Ethical issues featured in the background of several other tweets that weighed in on a new update from the Health Research Authority in the U.K., reiterating a “favourable ethics opinion” of the Spectrum 10K study. Spectrum covered the reaction on Friday.

The team behind the project — the largest autism genetics study to date in the U.K. — hit pause on their work in September, following a backlash from autistic self-advocates online. A “Boycott Spectrum 10K” page and a related Facebook group raised questions around how the study might share people’s data and if its findings might lead to prenatal tests for autism.
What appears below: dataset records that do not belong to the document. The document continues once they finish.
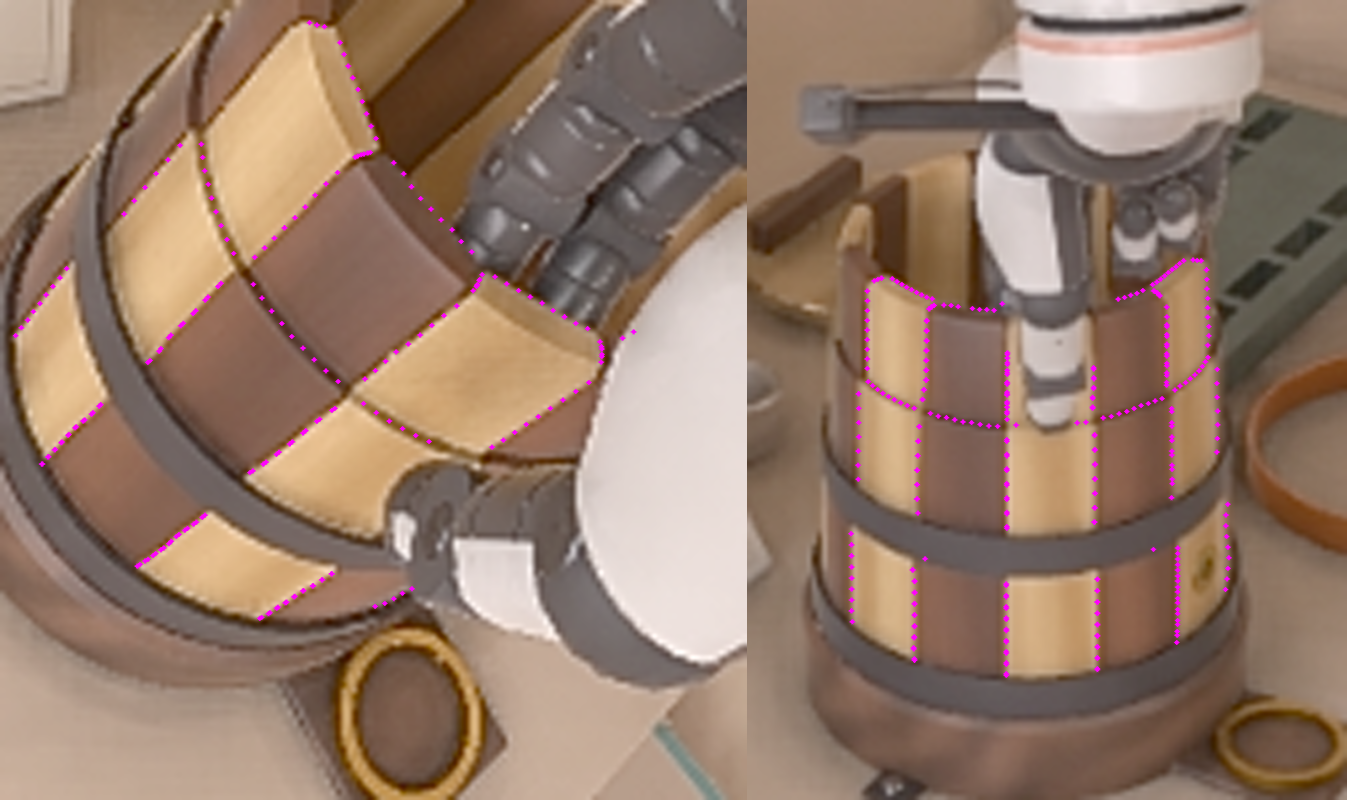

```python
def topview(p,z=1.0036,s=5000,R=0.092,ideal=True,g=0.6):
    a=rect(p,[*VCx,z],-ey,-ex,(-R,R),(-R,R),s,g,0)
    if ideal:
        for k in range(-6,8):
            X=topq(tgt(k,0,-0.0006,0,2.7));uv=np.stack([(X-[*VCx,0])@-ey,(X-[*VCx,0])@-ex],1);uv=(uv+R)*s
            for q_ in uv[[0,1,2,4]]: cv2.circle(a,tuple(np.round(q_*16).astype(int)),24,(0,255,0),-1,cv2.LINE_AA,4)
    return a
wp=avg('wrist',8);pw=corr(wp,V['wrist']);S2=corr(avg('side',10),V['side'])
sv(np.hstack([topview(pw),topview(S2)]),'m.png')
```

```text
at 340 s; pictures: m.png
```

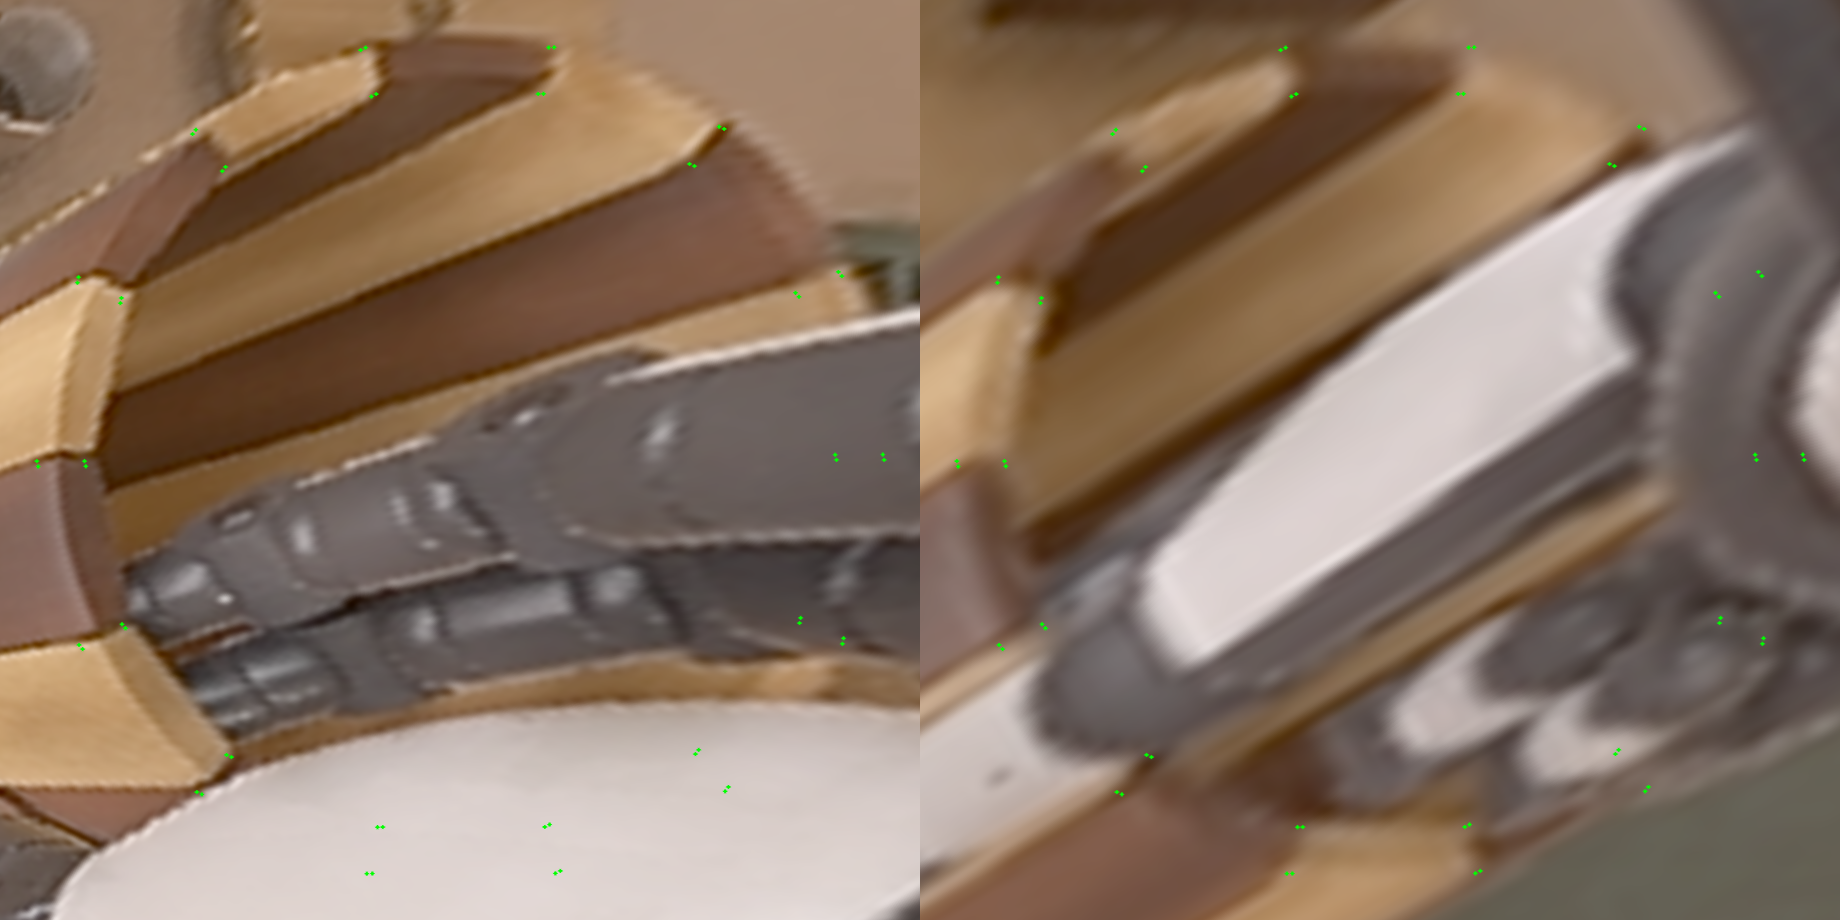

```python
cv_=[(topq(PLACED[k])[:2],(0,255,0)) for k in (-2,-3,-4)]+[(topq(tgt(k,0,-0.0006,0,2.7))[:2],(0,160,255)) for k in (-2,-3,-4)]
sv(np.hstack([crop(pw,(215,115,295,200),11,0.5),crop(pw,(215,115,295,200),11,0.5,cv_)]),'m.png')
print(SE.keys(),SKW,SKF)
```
Predictable response,” tweeted autistic researcher Damian Milton, senior lecturer in intellectual and developmental disabilities at the University of Kent in the U.K., but not in line with the opinion of “many the project is supposed to be about.”

Felicity Sedgewick, lecturer in psychology and education at Bristol University in the U.K., also shared her disappointment. “There can be a time and a place for genetics research,” she wrote. “But it shouldn’t be led by those who apparently ignore the people whose DNA they want.”

“The views of the public and research participant community are extremely important as part of fulfilling our role to ensure that the rights, safety, dignity and well-being of participants are respected and to promote high-quality, ethical research,” the Health Research Authority update noted. It praised the Spectrum 10K team for pausing their efforts voluntarily and using that time “as an opportunity to involve more people in a wider consultation.”

Meanwhile, Mary Doherty, founder of Autistic Doctors International and consultant anesthetist at Our Lady’s Hospital in Navan, Ireland, tweeted about a webinar scheduled for 11 June in which she plans to discuss “Why would a neurodiversity-affirmative #autistic advocate be involved with biomedical autism research?”

“Very cool and important topic,” responded Sue Fletcher-Watson, professor of developmental psychology at the University of Edinburgh in Scotland.